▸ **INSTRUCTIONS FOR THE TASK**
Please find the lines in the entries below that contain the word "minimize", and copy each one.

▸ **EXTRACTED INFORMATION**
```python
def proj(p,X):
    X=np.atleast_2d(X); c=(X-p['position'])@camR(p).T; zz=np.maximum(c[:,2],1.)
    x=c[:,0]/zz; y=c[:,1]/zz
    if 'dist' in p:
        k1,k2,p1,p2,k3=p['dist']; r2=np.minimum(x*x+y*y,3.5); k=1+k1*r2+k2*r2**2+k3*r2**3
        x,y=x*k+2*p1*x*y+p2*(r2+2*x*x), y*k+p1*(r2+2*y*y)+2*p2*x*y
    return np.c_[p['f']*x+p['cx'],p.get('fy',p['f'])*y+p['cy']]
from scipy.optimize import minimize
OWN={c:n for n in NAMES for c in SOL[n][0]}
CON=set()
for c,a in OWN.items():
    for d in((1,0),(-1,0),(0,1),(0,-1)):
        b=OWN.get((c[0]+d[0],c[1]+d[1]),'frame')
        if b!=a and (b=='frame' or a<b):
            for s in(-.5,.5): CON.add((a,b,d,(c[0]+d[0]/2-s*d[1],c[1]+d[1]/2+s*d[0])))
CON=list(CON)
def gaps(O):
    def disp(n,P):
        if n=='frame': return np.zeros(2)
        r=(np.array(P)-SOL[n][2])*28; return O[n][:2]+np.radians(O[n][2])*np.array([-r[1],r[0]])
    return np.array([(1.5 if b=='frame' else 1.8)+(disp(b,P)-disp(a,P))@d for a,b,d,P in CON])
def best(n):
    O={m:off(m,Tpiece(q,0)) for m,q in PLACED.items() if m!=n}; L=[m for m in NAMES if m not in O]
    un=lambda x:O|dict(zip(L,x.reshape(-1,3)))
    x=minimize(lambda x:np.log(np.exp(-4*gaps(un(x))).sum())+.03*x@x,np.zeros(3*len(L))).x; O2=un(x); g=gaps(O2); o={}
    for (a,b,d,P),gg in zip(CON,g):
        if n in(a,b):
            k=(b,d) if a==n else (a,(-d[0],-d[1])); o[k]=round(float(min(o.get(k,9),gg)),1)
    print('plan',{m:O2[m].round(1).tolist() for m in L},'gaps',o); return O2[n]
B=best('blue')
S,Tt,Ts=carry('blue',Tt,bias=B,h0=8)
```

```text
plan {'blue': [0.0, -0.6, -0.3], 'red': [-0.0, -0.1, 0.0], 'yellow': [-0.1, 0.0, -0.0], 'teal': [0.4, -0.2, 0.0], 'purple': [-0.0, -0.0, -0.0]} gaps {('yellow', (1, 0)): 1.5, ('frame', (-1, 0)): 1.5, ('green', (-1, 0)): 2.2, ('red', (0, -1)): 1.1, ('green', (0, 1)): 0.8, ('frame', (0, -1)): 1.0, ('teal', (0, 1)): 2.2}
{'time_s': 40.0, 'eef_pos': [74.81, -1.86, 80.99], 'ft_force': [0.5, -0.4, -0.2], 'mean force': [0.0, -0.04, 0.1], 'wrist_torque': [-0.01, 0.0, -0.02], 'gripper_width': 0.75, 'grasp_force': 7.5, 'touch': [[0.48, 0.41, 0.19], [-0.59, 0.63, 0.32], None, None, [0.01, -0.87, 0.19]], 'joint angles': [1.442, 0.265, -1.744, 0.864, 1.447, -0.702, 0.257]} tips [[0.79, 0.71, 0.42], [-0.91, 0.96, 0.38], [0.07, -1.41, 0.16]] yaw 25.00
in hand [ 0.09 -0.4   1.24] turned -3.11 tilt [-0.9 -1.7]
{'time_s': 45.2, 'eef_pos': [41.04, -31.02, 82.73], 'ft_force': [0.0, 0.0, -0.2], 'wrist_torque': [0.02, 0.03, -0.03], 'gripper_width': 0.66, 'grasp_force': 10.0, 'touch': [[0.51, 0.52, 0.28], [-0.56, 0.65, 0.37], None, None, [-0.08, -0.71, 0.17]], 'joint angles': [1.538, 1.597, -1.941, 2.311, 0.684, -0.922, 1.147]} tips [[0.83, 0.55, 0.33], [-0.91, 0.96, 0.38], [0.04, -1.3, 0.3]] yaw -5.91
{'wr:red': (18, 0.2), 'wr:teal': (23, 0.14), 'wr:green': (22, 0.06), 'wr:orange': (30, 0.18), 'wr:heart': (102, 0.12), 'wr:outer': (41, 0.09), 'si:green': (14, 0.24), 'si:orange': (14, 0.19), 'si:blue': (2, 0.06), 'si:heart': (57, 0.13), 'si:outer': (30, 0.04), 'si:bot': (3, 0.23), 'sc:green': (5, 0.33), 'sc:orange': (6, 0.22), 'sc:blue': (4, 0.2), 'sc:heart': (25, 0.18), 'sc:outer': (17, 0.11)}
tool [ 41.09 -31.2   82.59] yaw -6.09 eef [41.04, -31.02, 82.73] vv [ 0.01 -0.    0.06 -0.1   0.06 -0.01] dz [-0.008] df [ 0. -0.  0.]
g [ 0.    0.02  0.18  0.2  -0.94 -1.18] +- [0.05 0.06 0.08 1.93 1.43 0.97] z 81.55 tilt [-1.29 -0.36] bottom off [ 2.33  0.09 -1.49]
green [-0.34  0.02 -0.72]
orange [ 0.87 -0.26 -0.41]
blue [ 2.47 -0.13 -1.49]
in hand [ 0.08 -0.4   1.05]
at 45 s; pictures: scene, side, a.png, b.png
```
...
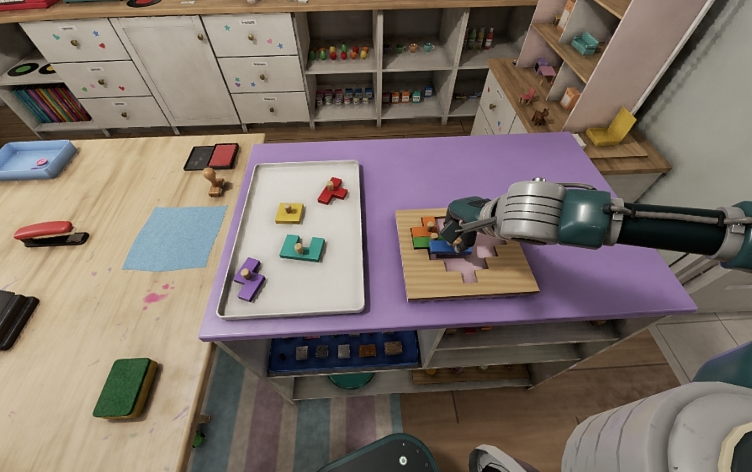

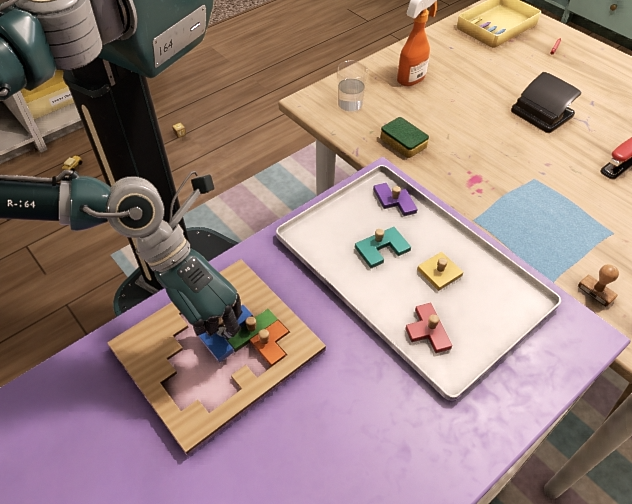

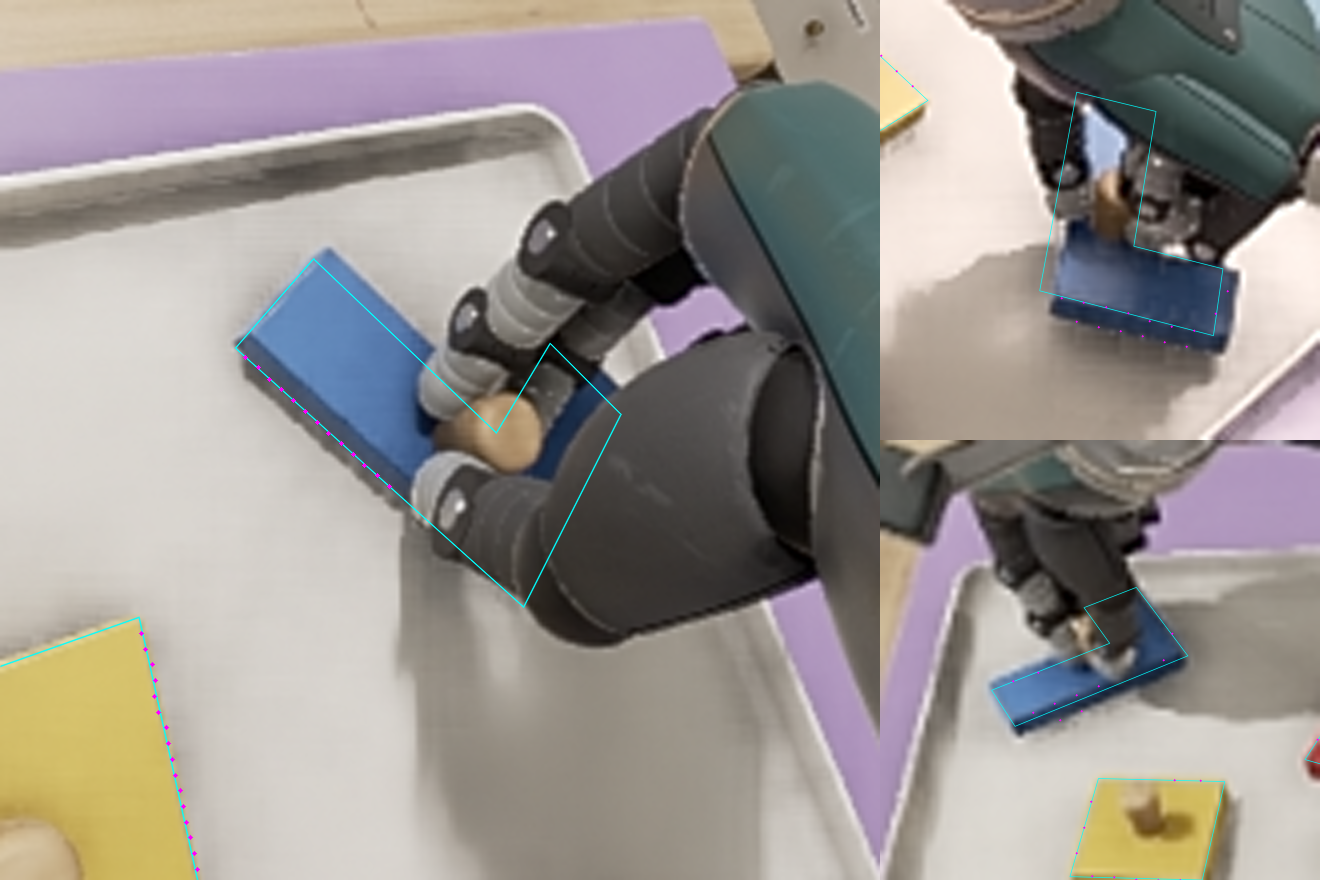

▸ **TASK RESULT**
from scipy.optimize import minimize
    x=minimize(lambda x:np.log(np.exp(-4*gaps(un(x))).sum())+.03*x@x,np.zeros(3*len(L))).x; O2=un(x); g=gaps(O2); o={}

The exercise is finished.